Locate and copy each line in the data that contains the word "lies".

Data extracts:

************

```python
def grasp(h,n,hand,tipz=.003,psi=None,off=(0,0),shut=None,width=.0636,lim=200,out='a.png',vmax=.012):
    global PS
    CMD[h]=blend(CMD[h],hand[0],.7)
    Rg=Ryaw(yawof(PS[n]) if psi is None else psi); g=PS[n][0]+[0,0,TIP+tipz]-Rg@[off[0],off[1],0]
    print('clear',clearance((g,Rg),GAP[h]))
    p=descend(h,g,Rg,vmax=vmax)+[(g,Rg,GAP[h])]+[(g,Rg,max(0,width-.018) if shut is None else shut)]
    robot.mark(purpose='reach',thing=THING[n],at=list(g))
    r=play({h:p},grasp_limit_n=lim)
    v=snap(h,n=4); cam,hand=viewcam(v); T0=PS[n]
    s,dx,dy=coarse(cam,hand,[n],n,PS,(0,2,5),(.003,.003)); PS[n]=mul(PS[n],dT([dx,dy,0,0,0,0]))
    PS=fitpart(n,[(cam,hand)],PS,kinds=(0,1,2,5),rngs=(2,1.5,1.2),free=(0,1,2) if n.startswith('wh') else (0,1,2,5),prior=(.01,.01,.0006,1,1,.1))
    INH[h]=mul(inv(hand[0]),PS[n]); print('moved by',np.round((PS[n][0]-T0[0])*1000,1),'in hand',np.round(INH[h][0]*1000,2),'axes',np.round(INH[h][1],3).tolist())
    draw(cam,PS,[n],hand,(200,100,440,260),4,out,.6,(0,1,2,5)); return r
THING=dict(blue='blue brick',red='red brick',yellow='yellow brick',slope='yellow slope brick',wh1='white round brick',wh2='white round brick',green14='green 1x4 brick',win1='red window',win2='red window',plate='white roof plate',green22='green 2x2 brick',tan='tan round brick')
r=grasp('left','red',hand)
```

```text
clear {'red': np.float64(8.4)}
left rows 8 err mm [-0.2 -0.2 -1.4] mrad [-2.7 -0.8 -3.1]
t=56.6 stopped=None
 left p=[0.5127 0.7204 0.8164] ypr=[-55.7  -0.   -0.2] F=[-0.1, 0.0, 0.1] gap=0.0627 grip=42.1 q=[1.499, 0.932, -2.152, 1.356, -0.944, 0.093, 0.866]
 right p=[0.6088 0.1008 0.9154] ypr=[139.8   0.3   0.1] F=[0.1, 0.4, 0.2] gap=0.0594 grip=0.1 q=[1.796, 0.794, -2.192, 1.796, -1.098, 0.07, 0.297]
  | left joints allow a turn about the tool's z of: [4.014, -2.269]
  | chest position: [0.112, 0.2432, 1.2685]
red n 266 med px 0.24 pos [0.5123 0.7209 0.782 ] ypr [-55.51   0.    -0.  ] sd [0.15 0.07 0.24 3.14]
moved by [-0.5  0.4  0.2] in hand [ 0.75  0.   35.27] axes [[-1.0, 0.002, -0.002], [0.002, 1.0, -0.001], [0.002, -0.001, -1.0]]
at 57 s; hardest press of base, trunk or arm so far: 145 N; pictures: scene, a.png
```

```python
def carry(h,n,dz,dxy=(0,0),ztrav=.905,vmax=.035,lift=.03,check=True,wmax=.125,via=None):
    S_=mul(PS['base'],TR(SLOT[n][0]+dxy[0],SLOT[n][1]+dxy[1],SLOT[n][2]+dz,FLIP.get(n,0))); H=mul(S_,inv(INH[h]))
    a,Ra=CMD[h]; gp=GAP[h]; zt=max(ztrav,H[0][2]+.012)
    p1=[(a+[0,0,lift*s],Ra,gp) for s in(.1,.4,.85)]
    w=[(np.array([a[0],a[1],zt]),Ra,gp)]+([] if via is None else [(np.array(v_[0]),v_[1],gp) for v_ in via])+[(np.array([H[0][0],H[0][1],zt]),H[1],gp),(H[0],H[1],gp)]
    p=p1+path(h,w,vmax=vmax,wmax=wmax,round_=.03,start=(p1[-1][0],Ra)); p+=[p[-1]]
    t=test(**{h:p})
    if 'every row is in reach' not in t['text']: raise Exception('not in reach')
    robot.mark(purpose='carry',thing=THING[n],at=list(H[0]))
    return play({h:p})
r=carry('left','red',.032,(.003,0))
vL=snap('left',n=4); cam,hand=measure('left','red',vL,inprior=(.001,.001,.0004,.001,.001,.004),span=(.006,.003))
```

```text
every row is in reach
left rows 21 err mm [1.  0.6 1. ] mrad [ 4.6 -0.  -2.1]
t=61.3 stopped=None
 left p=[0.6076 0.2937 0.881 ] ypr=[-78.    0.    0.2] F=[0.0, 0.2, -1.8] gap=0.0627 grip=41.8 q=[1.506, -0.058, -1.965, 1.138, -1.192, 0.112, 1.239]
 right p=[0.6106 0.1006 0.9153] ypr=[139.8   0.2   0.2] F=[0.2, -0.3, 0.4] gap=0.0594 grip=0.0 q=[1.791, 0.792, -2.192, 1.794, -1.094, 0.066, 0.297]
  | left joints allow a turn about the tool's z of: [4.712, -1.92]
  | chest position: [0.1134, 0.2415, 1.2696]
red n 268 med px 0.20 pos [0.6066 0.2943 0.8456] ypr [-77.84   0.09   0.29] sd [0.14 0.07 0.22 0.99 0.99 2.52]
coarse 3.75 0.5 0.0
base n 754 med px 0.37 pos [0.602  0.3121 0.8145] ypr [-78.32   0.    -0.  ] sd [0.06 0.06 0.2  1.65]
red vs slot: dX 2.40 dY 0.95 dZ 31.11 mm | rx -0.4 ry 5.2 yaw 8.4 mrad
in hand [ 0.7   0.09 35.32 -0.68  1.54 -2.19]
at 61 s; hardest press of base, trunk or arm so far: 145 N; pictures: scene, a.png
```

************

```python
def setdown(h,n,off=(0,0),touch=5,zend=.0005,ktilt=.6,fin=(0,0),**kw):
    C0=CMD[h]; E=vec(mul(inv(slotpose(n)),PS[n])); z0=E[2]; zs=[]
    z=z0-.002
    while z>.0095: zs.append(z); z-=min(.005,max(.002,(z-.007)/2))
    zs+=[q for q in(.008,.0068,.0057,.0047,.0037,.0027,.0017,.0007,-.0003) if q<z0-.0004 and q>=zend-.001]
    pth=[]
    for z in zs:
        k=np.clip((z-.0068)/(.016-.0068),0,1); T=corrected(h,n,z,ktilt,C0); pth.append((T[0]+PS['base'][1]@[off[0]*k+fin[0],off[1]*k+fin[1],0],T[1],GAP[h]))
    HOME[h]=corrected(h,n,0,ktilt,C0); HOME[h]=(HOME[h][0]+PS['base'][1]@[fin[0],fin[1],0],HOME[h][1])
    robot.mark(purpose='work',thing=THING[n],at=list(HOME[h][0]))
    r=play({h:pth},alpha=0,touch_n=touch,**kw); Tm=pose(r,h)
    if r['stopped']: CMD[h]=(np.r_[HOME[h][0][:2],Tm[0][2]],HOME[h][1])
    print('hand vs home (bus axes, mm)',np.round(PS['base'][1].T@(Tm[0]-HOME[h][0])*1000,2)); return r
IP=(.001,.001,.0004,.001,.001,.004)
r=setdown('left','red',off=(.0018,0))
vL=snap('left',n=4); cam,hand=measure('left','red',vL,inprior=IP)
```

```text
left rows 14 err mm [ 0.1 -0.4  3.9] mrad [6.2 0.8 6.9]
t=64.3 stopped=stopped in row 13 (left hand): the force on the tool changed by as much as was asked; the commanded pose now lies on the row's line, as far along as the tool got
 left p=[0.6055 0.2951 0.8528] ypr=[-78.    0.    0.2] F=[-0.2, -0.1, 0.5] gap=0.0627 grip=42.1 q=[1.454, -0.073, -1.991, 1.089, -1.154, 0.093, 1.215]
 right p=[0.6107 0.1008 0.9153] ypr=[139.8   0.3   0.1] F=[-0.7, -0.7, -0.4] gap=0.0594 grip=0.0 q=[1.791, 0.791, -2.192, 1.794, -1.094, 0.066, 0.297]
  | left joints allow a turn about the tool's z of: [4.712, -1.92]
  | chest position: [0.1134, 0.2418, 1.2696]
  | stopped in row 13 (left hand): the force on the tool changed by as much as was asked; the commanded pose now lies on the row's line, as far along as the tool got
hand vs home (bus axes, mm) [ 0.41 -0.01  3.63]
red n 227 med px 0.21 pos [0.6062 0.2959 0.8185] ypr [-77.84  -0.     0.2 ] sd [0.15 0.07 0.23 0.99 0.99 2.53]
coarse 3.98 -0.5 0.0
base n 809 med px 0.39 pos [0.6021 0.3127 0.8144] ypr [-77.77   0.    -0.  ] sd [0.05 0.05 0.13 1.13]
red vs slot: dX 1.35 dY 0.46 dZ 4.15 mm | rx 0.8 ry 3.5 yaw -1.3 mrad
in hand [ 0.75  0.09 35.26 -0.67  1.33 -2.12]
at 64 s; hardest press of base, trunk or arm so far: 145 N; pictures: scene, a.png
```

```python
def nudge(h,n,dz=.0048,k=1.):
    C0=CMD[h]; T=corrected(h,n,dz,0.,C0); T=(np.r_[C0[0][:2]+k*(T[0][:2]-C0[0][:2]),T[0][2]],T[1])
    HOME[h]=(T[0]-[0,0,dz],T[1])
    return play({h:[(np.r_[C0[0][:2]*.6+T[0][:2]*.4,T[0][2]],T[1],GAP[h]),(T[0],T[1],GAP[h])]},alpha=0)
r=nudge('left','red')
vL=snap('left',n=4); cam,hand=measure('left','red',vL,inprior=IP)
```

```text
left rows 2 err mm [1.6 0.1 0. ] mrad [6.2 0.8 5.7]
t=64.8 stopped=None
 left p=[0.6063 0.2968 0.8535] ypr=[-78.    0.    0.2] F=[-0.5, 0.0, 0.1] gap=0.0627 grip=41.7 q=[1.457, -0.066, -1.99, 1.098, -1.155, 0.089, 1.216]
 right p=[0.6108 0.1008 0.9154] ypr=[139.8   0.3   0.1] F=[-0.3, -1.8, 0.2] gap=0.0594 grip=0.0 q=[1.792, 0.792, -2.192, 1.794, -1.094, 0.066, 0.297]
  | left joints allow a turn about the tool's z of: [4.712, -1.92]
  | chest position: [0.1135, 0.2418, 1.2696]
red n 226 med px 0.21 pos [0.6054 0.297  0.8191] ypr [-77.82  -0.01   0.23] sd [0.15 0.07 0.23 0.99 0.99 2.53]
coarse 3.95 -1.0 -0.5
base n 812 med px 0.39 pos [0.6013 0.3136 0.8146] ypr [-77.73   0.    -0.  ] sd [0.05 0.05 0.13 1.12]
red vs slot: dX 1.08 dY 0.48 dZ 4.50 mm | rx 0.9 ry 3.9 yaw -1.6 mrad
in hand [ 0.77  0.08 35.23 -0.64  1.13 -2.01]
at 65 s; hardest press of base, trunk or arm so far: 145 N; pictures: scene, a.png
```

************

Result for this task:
t=64.3 stopped=stopped in row 13 (left hand): the force on the tool changed by as much as was asked; the commanded pose now lies on the row's line, as far along as the tool got
  | stopped in row 13 (left hand): the force on the tool changed by as much as was asked; the commanded pose now lies on the row's line, as far along as the tool got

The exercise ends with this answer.